Today, a tale of two secret weapons. The University of Houston's College of Engineering presents this series about the machines that make our civilization run, and the people whose ingenuity created them.

The late days of WW-II finally brought the war to my quiet home in Minnesota. Since Tokyo was over 6000 miles away, our mutual slaughter had largely been carried out in the Pacific Ocean. Then, in January, 1945, we learned about Japan's secret weapon. She was trying to ignite our mainland with incendiary bombs.

The bombs drifted over North America, carried by 30-foot-diameter balloons. They were made of fine Japanese mulberry paper called washi. The bomb was mounted on a horizontal ring below the balloon, along with a complex array of small sandbags.

The hydrogen expanded by day, and the balloon rose until a sensor detected that it was too high. Then it vented some hydrogen. As the balloon shrank by night it fell until another sensor dropped sandbags. Finally, after three such cycles, the sensor lit a long fuse and vented the remaining hydrogen. The balloon then landed on American soil, and, soon after, it exploded.

At first we thought these bombs were being released by submarines off the West Coast. But the balloons were too big and far too numerous. They would've taken too many submarines!

Once we'd found a few sandbags, the Geological Survey set out to learn where the sand came from. Sand carries a distinct fingerprint of minerals, occasional coral fragments, and fossilized diatoms. (A diatom is the kind of single-celled creature that makes up algae.) Geological detective work soon pinned down a region near Tokyo. The bombs were making an astonishing journey all the way from Japan -- something no one had thought possible.

We didn't know that Japanese meteorologists had discovered a jet stream, moving very fast at altitudes over 30,000 feet.
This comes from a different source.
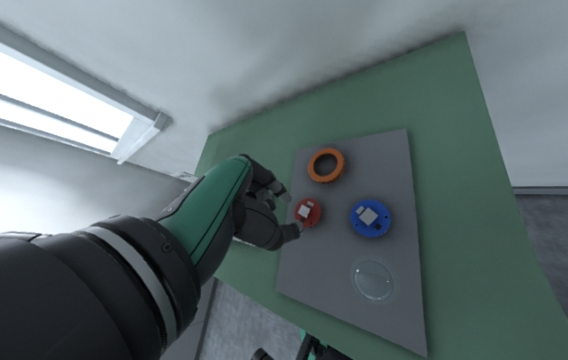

The balloons rode that jet stream and got here in a scant three days.

So bombs fell harmlessly near Klamath Falls, Oregon, and Bigelow, Kansas. They fell in remote corners of Manitoba, Colorado, Texas, and Mexico. They reached Iowa, North Dakota -- even Michigan. None landed in St. Paul. But, Oh, Father Christmas! How this 14-year-old boy longed to see one. Meanwhile the Japanese press said panic was gripping America, which was now in flames.
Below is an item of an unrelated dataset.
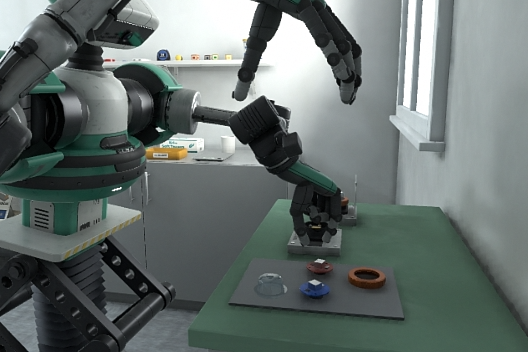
Forensic geologist John McPhee tells the story of this byroad in military history. It seems that only one balloon bomb actually killed anyone. It landed in the Cascade mountains. Five Sunday-school children and their minister's wife, all on a fishing trip, found it just before it exploded. It killed all six.

But I said this was a tale of two secret weapons. Another balloon bomb ran into an electric line at the Hanford plant in Washington and cut the power. For a while, it shut down the production of plutonium for the atom bomb that would fall on Nagasaki -- only five months later.

I'm John Lienhard, at the University of Houston, where we're interested in the way inventive minds work.

(Theme music)


McPhee, J., Balloons of War. The New Yorker, January 29. 1996, pp. 52-60. I am grateful to Margaret Culbertson, UH Art and Architecture Library, for suggesting the episode and providing me with McPhee's article.